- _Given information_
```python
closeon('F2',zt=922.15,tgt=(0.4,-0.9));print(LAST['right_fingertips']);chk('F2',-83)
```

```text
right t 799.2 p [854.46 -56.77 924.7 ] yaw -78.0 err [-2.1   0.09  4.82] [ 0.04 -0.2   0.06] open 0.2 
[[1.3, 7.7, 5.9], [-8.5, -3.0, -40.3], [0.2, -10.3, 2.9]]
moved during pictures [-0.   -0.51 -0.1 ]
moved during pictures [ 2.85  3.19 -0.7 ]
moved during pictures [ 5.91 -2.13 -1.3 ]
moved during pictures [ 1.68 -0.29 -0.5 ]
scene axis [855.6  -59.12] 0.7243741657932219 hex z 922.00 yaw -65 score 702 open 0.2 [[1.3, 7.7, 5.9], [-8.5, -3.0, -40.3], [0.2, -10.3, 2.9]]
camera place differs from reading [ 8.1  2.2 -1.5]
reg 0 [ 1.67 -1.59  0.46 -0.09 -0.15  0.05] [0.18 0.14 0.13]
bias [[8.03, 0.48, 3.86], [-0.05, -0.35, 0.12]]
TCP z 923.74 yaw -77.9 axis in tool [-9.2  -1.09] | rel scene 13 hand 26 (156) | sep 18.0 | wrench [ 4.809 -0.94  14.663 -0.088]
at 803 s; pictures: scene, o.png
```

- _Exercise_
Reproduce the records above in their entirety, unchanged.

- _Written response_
```python
closeon('F2',zt=922.15,tgt=(0.4,-0.9));print(LAST['right_fingertips']);chk('F2',-83)
```

```text
right t 799.2 p [854.46 -56.77 924.7 ] yaw -78.0 err [-2.1   0.09  4.82] [ 0.04 -0.2   0.06] open 0.2 
[[1.3, 7.7, 5.9], [-8.5, -3.0, -40.3], [0.2, -10.3, 2.9]]
moved during pictures [-0.   -0.51 -0.1 ]
moved during pictures [ 2.85  3.19 -0.7 ]
moved during pictures [ 5.91 -2.13 -1.3 ]
moved during pictures [ 1.68 -0.29 -0.5 ]
scene axis [855.6  -59.12] 0.7243741657932219 hex z 922.00 yaw -65 score 702 open 0.2 [[1.3, 7.7, 5.9], [-8.5, -3.0, -40.3], [0.2, -10.3, 2.9]]
camera place differs from reading [ 8.1  2.2 -1.5]
reg 0 [ 1.67 -1.59  0.46 -0.09 -0.15  0.05] [0.18 0.14 0.13]
bias [[8.03, 0.48, 3.86], [-0.05, -0.35, 0.12]]
TCP z 923.74 yaw -77.9 axis in tool [-9.2  -1.09] | rel scene 13 hand 26 (156) | sep 18.0 | wrench [ 4.809 -0.94  14.663 -0.088]
at 803 s; pictures: scene, o.png
```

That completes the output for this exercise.